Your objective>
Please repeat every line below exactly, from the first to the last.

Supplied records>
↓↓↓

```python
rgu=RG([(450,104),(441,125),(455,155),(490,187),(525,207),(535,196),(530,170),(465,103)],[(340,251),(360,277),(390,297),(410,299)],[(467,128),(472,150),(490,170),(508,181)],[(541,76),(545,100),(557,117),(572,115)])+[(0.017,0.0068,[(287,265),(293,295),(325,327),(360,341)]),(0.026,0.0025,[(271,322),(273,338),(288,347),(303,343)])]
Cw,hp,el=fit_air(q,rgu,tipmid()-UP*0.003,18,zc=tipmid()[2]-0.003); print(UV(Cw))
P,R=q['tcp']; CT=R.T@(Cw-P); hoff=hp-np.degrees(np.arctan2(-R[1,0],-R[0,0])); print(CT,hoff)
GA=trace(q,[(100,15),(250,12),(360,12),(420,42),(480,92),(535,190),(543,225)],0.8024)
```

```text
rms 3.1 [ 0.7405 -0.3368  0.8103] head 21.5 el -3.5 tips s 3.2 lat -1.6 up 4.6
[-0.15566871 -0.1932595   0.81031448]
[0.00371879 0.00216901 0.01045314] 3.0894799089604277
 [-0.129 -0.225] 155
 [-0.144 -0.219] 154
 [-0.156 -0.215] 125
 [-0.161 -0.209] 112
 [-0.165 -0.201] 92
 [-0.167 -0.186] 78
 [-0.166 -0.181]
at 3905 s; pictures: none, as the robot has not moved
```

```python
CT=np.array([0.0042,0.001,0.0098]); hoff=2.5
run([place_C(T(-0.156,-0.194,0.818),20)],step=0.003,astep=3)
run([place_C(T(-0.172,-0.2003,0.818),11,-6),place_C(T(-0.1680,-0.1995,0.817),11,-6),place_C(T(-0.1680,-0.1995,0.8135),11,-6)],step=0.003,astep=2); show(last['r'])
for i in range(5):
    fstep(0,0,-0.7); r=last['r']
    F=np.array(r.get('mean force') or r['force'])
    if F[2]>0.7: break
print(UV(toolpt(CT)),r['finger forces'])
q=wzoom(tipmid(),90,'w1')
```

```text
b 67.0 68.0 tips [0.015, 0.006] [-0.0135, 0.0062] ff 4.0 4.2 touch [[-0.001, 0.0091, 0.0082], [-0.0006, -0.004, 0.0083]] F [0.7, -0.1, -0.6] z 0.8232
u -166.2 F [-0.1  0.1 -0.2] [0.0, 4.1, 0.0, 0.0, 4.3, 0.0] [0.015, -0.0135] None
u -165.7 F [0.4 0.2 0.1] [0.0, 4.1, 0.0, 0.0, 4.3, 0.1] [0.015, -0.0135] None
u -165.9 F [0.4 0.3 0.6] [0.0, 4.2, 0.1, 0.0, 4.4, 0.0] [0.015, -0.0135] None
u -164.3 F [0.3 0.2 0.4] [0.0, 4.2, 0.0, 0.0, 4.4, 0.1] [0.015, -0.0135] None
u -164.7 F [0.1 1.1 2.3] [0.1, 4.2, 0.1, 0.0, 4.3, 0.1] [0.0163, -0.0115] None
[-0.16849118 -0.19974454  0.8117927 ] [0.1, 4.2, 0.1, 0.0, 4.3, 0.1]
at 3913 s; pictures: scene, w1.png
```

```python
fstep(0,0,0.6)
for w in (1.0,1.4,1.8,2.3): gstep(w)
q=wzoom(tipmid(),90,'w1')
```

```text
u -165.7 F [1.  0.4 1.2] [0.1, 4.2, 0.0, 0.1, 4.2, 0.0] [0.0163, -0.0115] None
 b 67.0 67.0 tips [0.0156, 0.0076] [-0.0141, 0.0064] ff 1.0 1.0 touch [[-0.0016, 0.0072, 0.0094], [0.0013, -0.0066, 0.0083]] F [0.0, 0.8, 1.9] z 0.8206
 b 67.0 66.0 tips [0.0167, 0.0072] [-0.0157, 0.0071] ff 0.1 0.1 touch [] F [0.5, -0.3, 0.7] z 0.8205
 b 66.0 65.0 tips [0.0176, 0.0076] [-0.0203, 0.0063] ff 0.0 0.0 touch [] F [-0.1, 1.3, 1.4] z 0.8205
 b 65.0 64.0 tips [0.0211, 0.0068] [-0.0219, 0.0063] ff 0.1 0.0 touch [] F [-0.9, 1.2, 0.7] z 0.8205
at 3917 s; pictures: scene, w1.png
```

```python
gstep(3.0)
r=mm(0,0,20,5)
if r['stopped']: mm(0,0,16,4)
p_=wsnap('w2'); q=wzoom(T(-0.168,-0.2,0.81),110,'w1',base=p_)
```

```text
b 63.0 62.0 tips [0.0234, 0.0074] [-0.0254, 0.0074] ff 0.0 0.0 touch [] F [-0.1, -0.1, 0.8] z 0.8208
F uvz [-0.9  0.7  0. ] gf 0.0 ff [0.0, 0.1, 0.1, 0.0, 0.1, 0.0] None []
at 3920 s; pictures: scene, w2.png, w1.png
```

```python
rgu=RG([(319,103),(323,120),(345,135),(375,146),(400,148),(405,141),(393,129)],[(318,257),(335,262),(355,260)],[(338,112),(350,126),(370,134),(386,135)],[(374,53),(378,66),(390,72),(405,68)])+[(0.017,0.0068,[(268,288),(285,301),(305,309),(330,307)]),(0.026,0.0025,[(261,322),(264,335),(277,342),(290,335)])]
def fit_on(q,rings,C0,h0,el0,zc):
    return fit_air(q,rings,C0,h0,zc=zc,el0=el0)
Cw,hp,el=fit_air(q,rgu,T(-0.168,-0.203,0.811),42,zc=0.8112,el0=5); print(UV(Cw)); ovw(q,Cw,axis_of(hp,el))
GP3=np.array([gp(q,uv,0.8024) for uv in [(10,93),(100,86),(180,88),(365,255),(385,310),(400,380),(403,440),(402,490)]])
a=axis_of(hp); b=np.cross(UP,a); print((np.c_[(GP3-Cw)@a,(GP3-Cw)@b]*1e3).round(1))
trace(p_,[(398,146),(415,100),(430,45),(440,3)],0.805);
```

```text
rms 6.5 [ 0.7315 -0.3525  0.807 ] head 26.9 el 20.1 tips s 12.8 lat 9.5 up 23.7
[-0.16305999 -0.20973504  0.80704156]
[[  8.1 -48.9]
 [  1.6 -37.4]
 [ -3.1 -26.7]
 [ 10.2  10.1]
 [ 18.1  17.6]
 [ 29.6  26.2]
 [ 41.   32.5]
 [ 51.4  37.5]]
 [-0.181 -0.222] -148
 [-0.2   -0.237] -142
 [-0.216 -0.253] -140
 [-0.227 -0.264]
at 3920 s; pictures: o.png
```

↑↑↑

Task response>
```python
rgu=RG([(450,104),(441,125),(455,155),(490,187),(525,207),(535,196),(530,170),(465,103)],[(340,251),(360,277),(390,297),(410,299)],[(467,128),(472,150),(490,170),(508,181)],[(541,76),(545,100),(557,117),(572,115)])+[(0.017,0.0068,[(287,265),(293,295),(325,327),(360,341)]),(0.026,0.0025,[(271,322),(273,338),(288,347),(303,343)])]
Cw,hp,el=fit_air(q,rgu,tipmid()-UP*0.003,18,zc=tipmid()[2]-0.003); print(UV(Cw))
P,R=q['tcp']; CT=R.T@(Cw-P); hoff=hp-np.degrees(np.arctan2(-R[1,0],-R[0,0])); print(CT,hoff)
GA=trace(q,[(100,15),(250,12),(360,12),(420,42),(480,92),(535,190),(543,225)],0.8024)
```

```text
rms 3.1 [ 0.7405 -0.3368  0.8103] head 21.5 el -3.5 tips s 3.2 lat -1.6 up 4.6
[-0.15566871 -0.1932595   0.81031448]
[0.00371879 0.00216901 0.01045314] 3.0894799089604277
 [-0.129 -0.225] 155
 [-0.144 -0.219] 154
 [-0.156 -0.215] 125
 [-0.161 -0.209] 112
 [-0.165 -0.201] 92
 [-0.167 -0.186] 78
 [-0.166 -0.181]
at 3905 s; pictures: none, as the robot has not moved
```

```python
CT=np.array([0.0042,0.001,0.0098]); hoff=2.5
run([place_C(T(-0.156,-0.194,0.818),20)],step=0.003,astep=3)
run([place_C(T(-0.172,-0.2003,0.818),11,-6),place_C(T(-0.1680,-0.1995,0.817),11,-6),place_C(T(-0.1680,-0.1995,0.8135),11,-6)],step=0.003,astep=2); show(last['r'])
for i in range(5):
    fstep(0,0,-0.7); r=last['r']
    F=np.array(r.get('mean force') or r['force'])
    if F[2]>0.7: break
print(UV(toolpt(CT)),r['finger forces'])
q=wzoom(tipmid(),90,'w1')
```

```text
b 67.0 68.0 tips [0.015, 0.006] [-0.0135, 0.0062] ff 4.0 4.2 touch [[-0.001, 0.0091, 0.0082], [-0.0006, -0.004, 0.0083]] F [0.7, -0.1, -0.6] z 0.8232
u -166.2 F [-0.1  0.1 -0.2] [0.0, 4.1, 0.0, 0.0, 4.3, 0.0] [0.015, -0.0135] None
u -165.7 F [0.4 0.2 0.1] [0.0, 4.1, 0.0, 0.0, 4.3, 0.1] [0.015, -0.0135] None
u -165.9 F [0.4 0.3 0.6] [0.0, 4.2, 0.1, 0.0, 4.4, 0.0] [0.015, -0.0135] None
u -164.3 F [0.3 0.2 0.4] [0.0, 4.2, 0.0, 0.0, 4.4, 0.1] [0.015, -0.0135] None
u -164.7 F [0.1 1.1 2.3] [0.1, 4.2, 0.1, 0.0, 4.3, 0.1] [0.0163, -0.0115] None
[-0.16849118 -0.19974454  0.8117927 ] [0.1, 4.2, 0.1, 0.0, 4.3, 0.1]
at 3913 s; pictures: scene, w1.png
```

```python
fstep(0,0,0.6)
for w in (1.0,1.4,1.8,2.3): gstep(w)
q=wzoom(tipmid(),90,'w1')
```

```text
u -165.7 F [1.  0.4 1.2] [0.1, 4.2, 0.0, 0.1, 4.2, 0.0] [0.0163, -0.0115] None
 b 67.0 67.0 tips [0.0156, 0.0076] [-0.0141, 0.0064] ff 1.0 1.0 touch [[-0.0016, 0.0072, 0.0094], [0.0013, -0.0066, 0.0083]] F [0.0, 0.8, 1.9] z 0.8206
 b 67.0 66.0 tips [0.0167, 0.0072] [-0.0157, 0.0071] ff 0.1 0.1 touch [] F [0.5, -0.3, 0.7] z 0.8205
 b 66.0 65.0 tips [0.0176, 0.0076] [-0.0203, 0.0063] ff 0.0 0.0 touch [] F [-0.1, 1.3, 1.4] z 0.8205
 b 65.0 64.0 tips [0.0211, 0.0068] [-0.0219, 0.0063] ff 0.1 0.0 touch [] F [-0.9, 1.2, 0.7] z 0.8205
at 3917 s; pictures: scene, w1.png
```

```python
gstep(3.0)
r=mm(0,0,20,5)
if r['stopped']: mm(0,0,16,4)
p_=wsnap('w2'); q=wzoom(T(-0.168,-0.2,0.81),110,'w1',base=p_)
```

```text
b 63.0 62.0 tips [0.0234, 0.0074] [-0.0254, 0.0074] ff 0.0 0.0 touch [] F [-0.1, -0.1, 0.8] z 0.8208
F uvz [-0.9  0.7  0. ] gf 0.0 ff [0.0, 0.1, 0.1, 0.0, 0.1, 0.0] None []
at 3920 s; pictures: scene, w2.png, w1.png
```

```python
rgu=RG([(319,103),(323,120),(345,135),(375,146),(400,148),(405,141),(393,129)],[(318,257),(335,262),(355,260)],[(338,112),(350,126),(370,134),(386,135)],[(374,53),(378,66),(390,72),(405,68)])+[(0.017,0.0068,[(268,288),(285,301),(305,309),(330,307)]),(0.026,0.0025,[(261,322),(264,335),(277,342),(290,335)])]
def fit_on(q,rings,C0,h0,el0,zc):
    return fit_air(q,rings,C0,h0,zc=zc,el0=el0)
Cw,hp,el=fit_air(q,rgu,T(-0.168,-0.203,0.811),42,zc=0.8112,el0=5); print(UV(Cw)); ovw(q,Cw,axis_of(hp,el))
GP3=np.array([gp(q,uv,0.8024) for uv in [(10,93),(100,86),(180,88),(365,255),(385,310),(400,380),(403,440),(402,490)]])
a=axis_of(hp); b=np.cross(UP,a); print((np.c_[(GP3-Cw)@a,(GP3-Cw)@b]*1e3).round(1))
trace(p_,[(398,146),(415,100),(430,45),(440,3)],0.805);
```

```text
rms 6.5 [ 0.7315 -0.3525  0.807 ] head 26.9 el 20.1 tips s 12.8 lat 9.5 up 23.7
[-0.16305999 -0.20973504  0.80704156]
[[  8.1 -48.9]
 [  1.6 -37.4]
 [ -3.1 -26.7]
 [ 10.2  10.1]
 [ 18.1  17.6]
 [ 29.6  26.2]
 [ 41.   32.5]
 [ 51.4  37.5]]
 [-0.181 -0.222] -148
 [-0.2   -0.237] -142
 [-0.216 -0.253] -140
 [-0.227 -0.264]
at 3920 s; pictures: o.png
```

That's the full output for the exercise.